OK, I'm not really what you can call a Microsoft fan. Not really... But everyday I encounter new evidences that I'm right. What bothers me is that some people have a tendency to take MS marketing "as it is", and it is often not completely accurate, to say the least.
A new example: The Dynamic Language Runtime.
It is an ongoing effort to ease implementation of dynamic languages (like Python, Ruby, ...) on top of the .NET Framework. When you read articles on the web (for example, see here), you are under the impression that it is up and running, but... the code currently lives in the IronPython repository and the developers plan to release the first 1.0 version by the end of the year. I'm not saying that this project is not exciting (hmm, i'm not excited...), but people should wait a little before writing things like Microsoft developers have already been able to build implementations of Python, Ruby, Javascript, and Visual Basic that can run on the DLR, when these are planned for the end of the year (IronPython), currently in the pre-alpha stage (IronRuby), or planned for the future (VBx).
Update February 10: After a discussion with fuzzyman, I feel I need to update this a little. I said that I needed to see successful non-Microsoft projects built on top of DLR to say that DLR have succeeded. He pointed that there were more than Microsoft projects on the go, for example IronLUA, or IronScheme. I must agree that people are expecting a lot from the DLR, and starting to use it in their projects, but neither IronLUA or IronScheme are close to completion yet (which is normal, considering that they still have a lot to do to implement their respective languages, and also that the DLR API is still far from stable).
This is not only a formal discussion for me, because the idea behind the DLR is that it is possible to abstract AST to be able to use them in ANY dynamic language.
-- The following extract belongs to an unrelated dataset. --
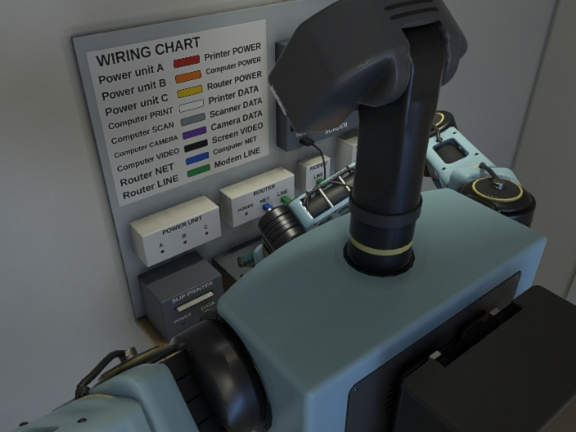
I am very coutious because this very same assumption was made before with the CLR, which was said to be really language-agnostic, and (contrary to the JVM) could be used to implement ANY language. It turned out that it was no more the case for .NET than for Java (and no less, I agree), and languages built on top of CLR were often slightly different from their reference. So, just one last word for DLR: Wait and see... I can be wrong, but if we go back to the beginning, we are far from saying that it's done.
4 comments:
Well - the *final* version of IronPython 2 is due later this year, but people have already been using it for about a year. IronPython 1 has been usable for nearly two years of course.
Managed JScript ships with Silverlight 1.1 and both IronRuby and Vbx have been demoed running on the DLR. They may not all be RTM (and IronRuby really is still alpha or pre-alpha) - but they are all well beyond proof of concept and into reality... :-)
What I was saying was not against IronPython, but against some tendency in the Microsoft/.NET world to declare things achieved when they are just beginning. For me, it is not enough to have a state of the DLR working inside IronPython to have something useful "in the wild". As I understand it, the DLR concept is about easing implementations of dynamic languages on top of the CLR, but so far only Microsoft projects use it.
I agree that in the future it will really allow to ease dynamic languages implementations, but it is very ambitious: it is making the assumption that it is possible to share a common ground for AST between very different languages. This may be true, but a similar assumption was made with the CLR and it failed (a lot of implementations ended being slightly different from their reference). As you see, I don't really think it will deloiver to its promise, but even if I know I may be wrong, it will need to be "under fire" (have more languages, and some languages not develped bny Microsoft teams) to be built on it to prove it works (I have no doubt it's working OK with IronPython, but it's just its origin).
For the moment, VBx is far from being released, and Silverlight is still alpha. I will wait (with interest)
Silverlight 2 should come out of Alpha in less than a month...
Other people are already building languages on top of the DLR - Vista Smalltalk, IronScheme and IronLua for example (none of which are Microsoft projects).